01
Self-report strengths and limits
Standardized personality instruments can be useful for broad preference mapping, team discussion, or developmental contexts. In selection, they are gameable: candidates can learn desirable response patterns. They can also drift into claims that are hard to defend as job-related evidence-especially when trait labels outrun the behaviors the role actually requires.

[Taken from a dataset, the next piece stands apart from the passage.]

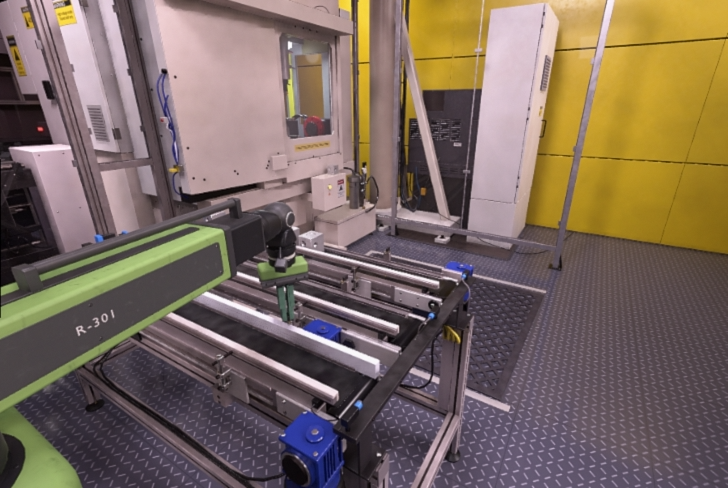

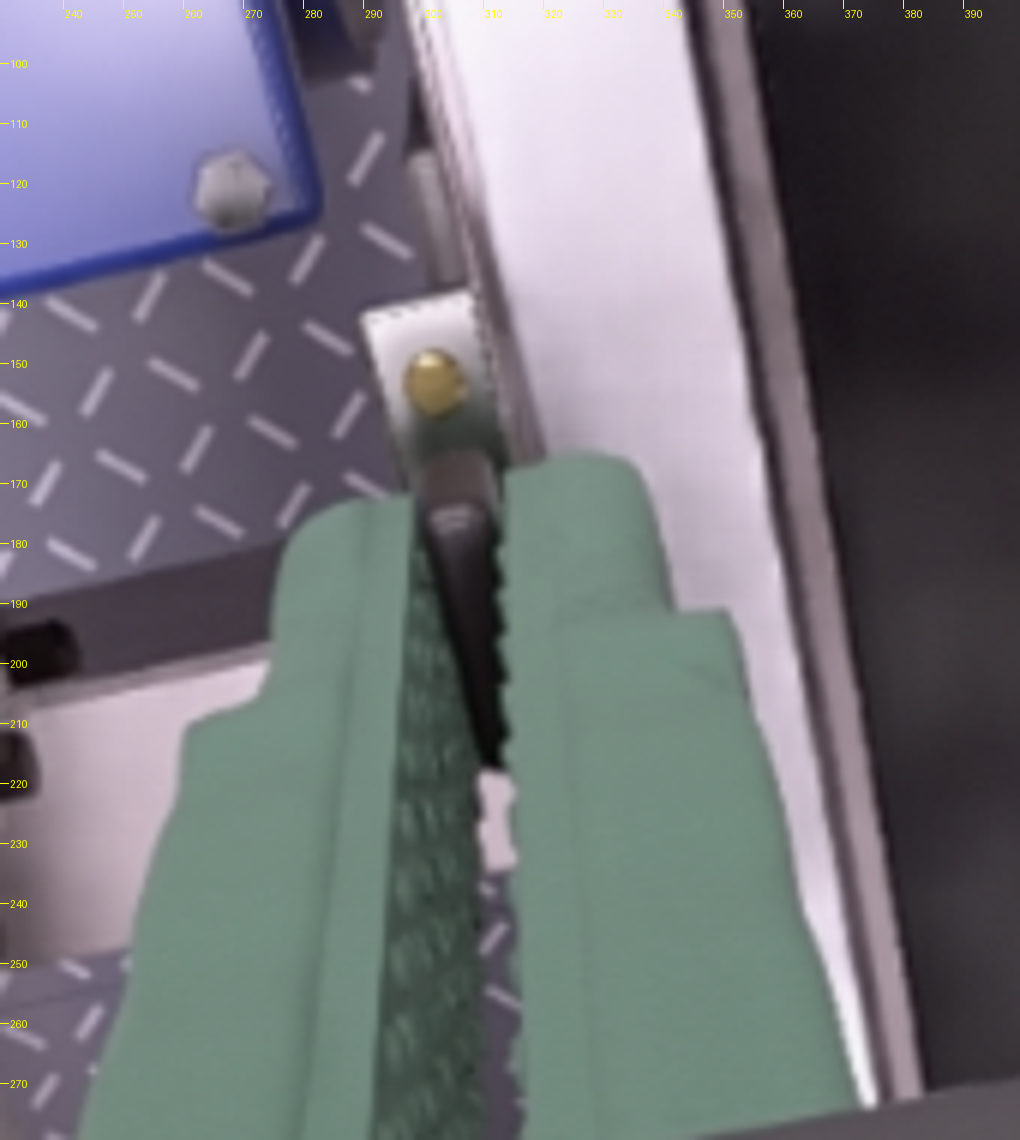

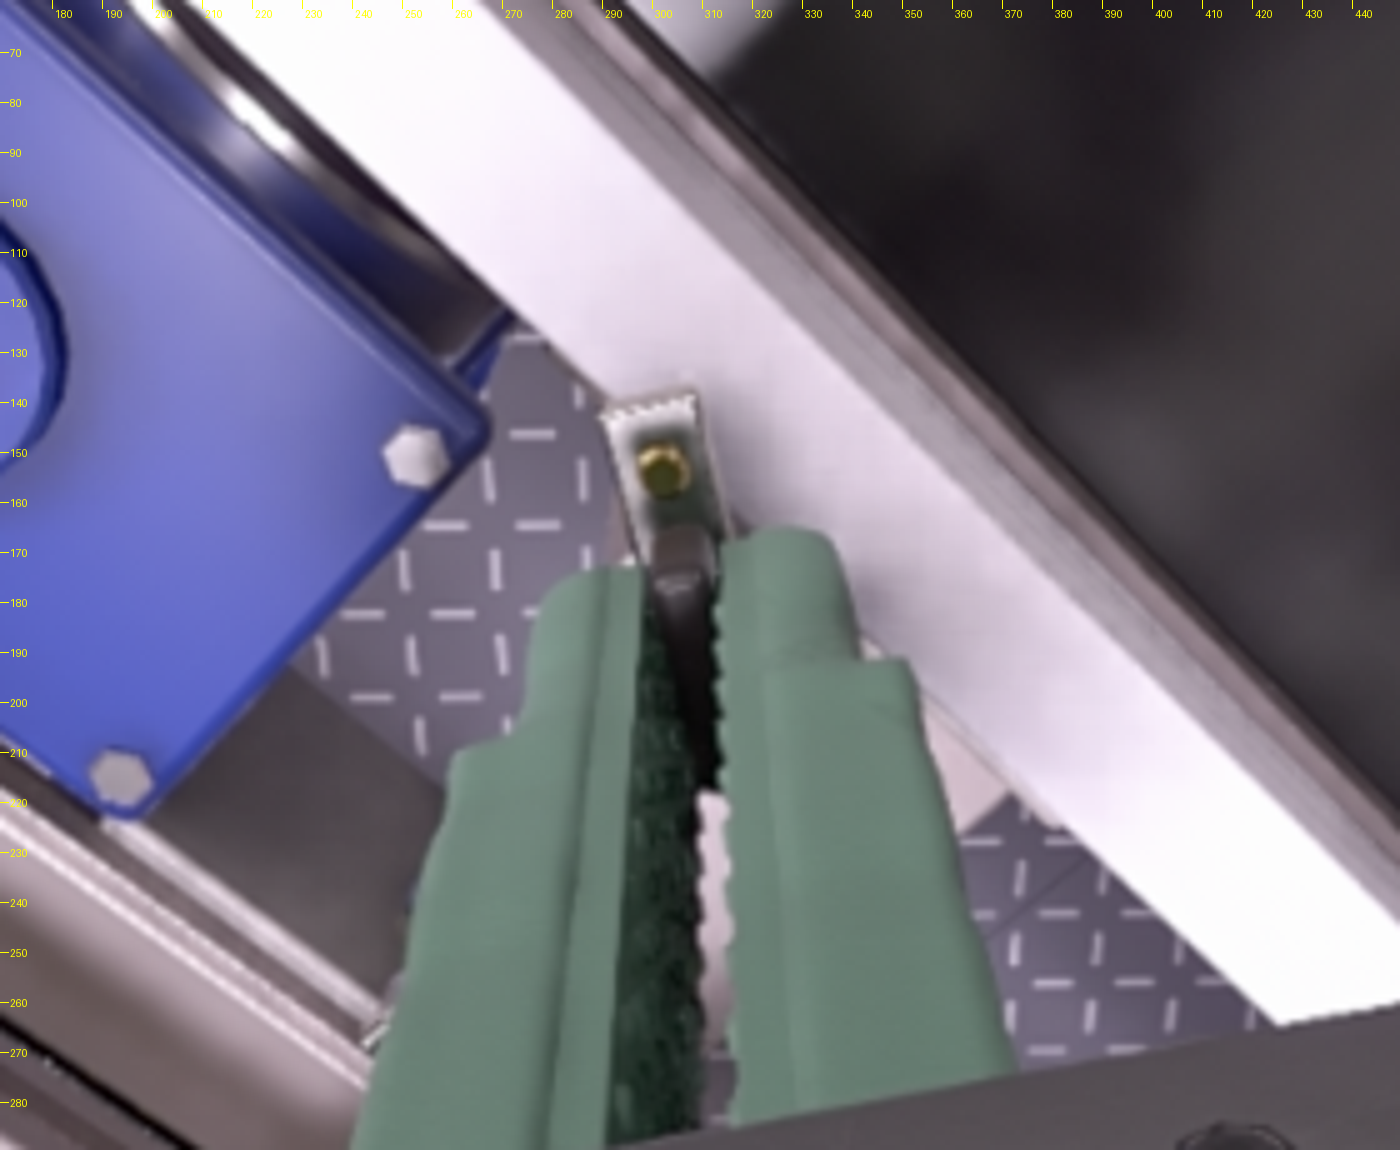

- Strength: standardized items and familiar reporting formats
- Limit: coachable self-description
- Limit: weaker link to demonstrated job behaviors unless carefully validated for selection
02
What “behavioral” should mean in hiring
In everyday HR language, “behavioral assessment” is used loosely-sometimes for personality batteries, sometimes for structured interviews. Be precise. A verified behavioral assessment asks candidates to show workplace behaviors through structured scenarios and open responses, then scores that evidence against rubrics. It is not a synonym for “any test with soft-skill labels.”
03
Evidence interviews
Structured scenarios, follow-ups, and consistency probes produce richer evidence: ownership, judgment, specificity, and reflection-scored against rubrics. Hiring managers can read excerpts. Reviewers can see what was missing. That explainability is a practical advantage over opaque trait percentiles when employment decisions are contested.
- Observable evidence over self-rated tendencies
- Behaviorally anchored scores tied to the role’s competencies
- Follow-ups that test depth, not just fluency
04
Add integrity
Open-ended assessments are vulnerable to AI-written answers. Pair behavioral scoring with authenticity checks. Otherwise you may be ranking prompt engineers’ ghostwriters. Integrity is not optional for open-ended hiring assessments in a generative-AI world-it is part of measuring what you claim to measure.